Au cours des dernières semaines, le Hezbollah a diffusé des vidéos montrant prétendument ses tireurs d’élite frappant des caméras de surveillance et des roquettes faisant exploser des positions militaires en Israël. Au moins 51 personnes ont été tuées par les frappes israéliennes au Liban, dont 47 combattants du Hezbollah, selon les déclarations du groupe. L’armée israélienne a déclaré qu’au moins cinq Israéliens avaient été tués dans le nord, dont trois soldats lors d’une fusillade avec un homme armé du Hezbollah qui s’était infiltré de l’autre côté de la frontière.
Un responsable occidental a déclaré au Washington Post que des contacts ont été établis avec des responsables libanais et le Hezbollah, leur demandant de « s’abstenir de toute forme d’escalade depuis la frontière et, de manière générale, de tenir le Liban à l’écart du conflit en cours à Gaza ».
Le Liban et sa population « ne pouvaient pas se permettre un nouveau conflit dans un contexte d’effondrement de l’État et de situation économique désastreuse », a déclaré le responsable, qui a requis l’anonymat en raison de la nature sensible des pourparlers.
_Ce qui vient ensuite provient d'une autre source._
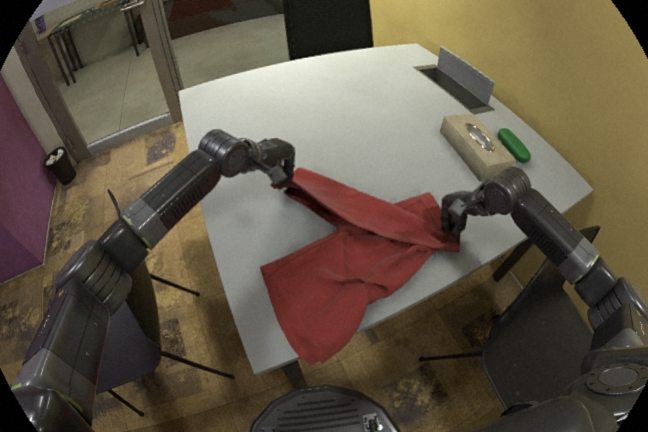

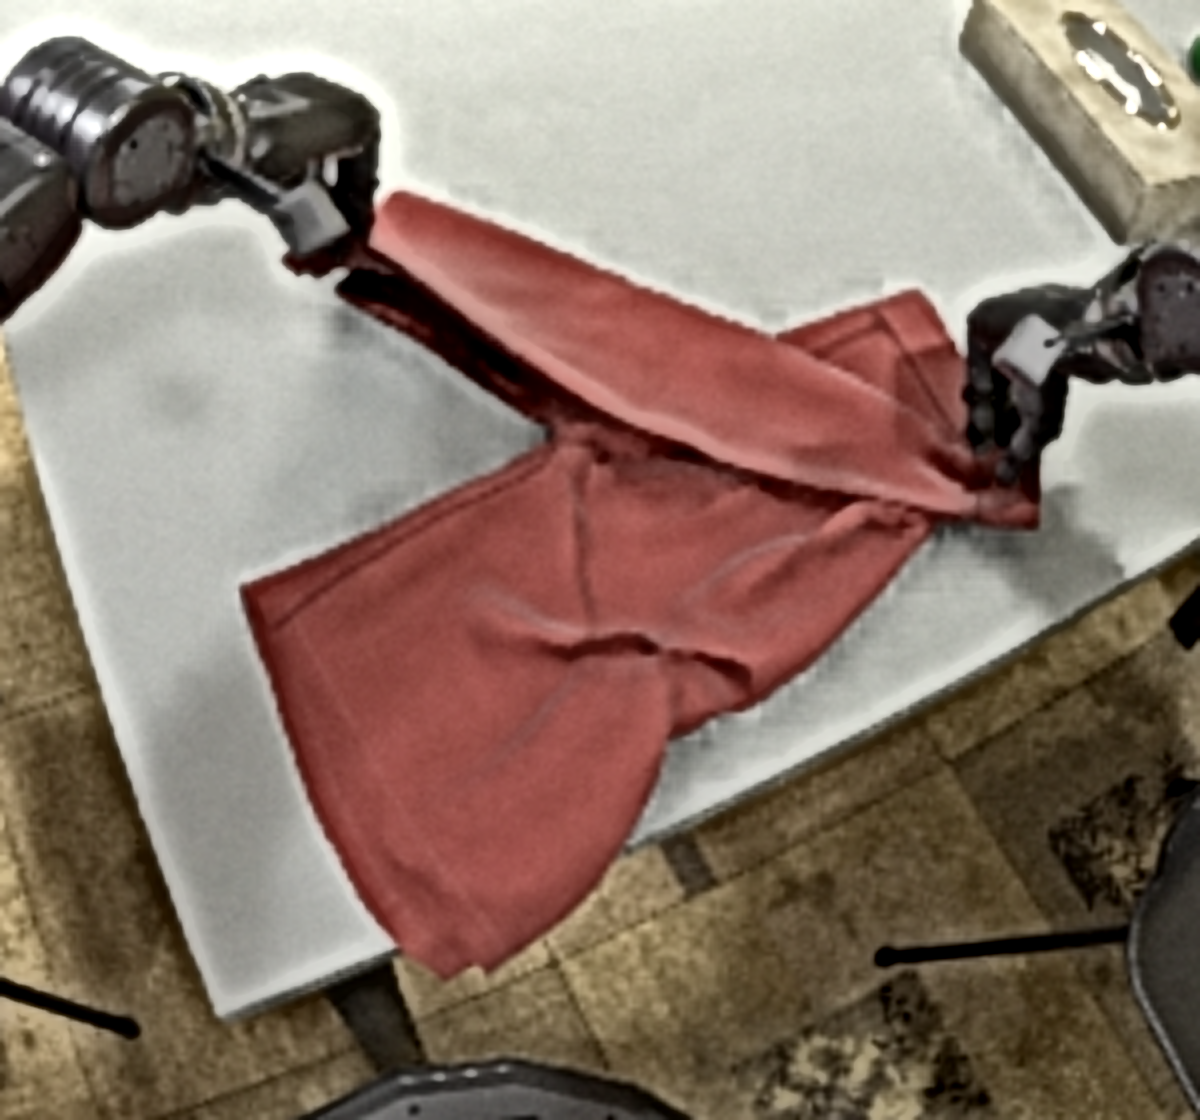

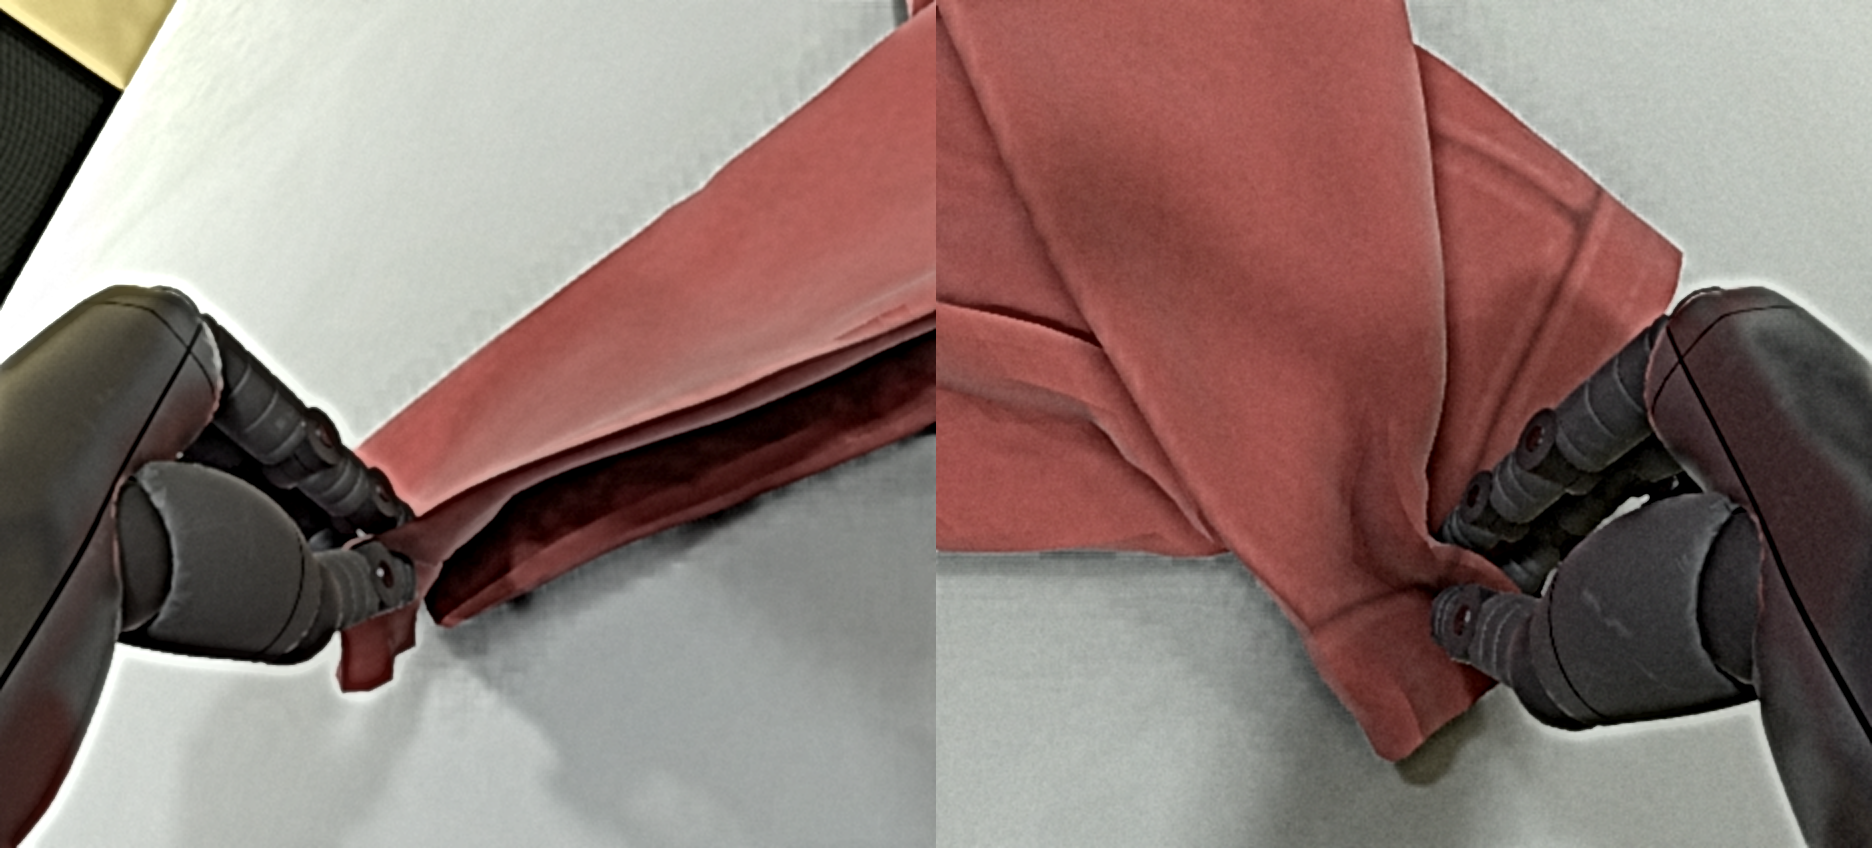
En 2006, des membres du Hezbollah ont mené un raid en Israël et enlevé deux soldats. Israël a rapidement frappé l’aéroport de Beyrouth, assiégé ses ports maritimes et déclaré l’espace aérien fermé.
Plus de 50 000 personnes ont fui le Liban vers la Syrie, où le gouvernement a ouvert des écoles pour accueillir les réfugiés et où les villageois ont ouvert leurs maisons comme abri temporaire. Alors que les bombardements s’intensifiaient dans le sud et à Beyrouth, d’autres personnes se sont dirigées vers le nord du pays, tenant compte des avertissements israéliens de se diriger vers le nord.
Aujourd’hui, la Syrie, déchirée par la guerre, ne peut pas se permettre d’accueillir des réfugiés. Il n’y a aucune garantie non plus que la sécurité puisse être trouvée en Syrie, un site fréquent pour les frappes israéliennes. Des factions à l’intérieur de la Syrie ont également lancé, ces dernières semaines, des roquettes sur Israël. En réponse, Israël a frappé les deux principaux aéroports du pays, Damas et Alep, les mettant chacun hors service à deux reprises.
Au Liban, près de 20 000 personnes ont déjà été déplacées du sud du pays, des milliers d’entre elles dormant dans des écoles préparées à la hâte pour les accueillir.
“Le Liban officiel ne veut pas de guerre”, a déclaré le ministre de l’Information Ziad Makary dans une interview télévisée. “Mais nous sommes conscients que le front peut toujours exploser à tout moment.”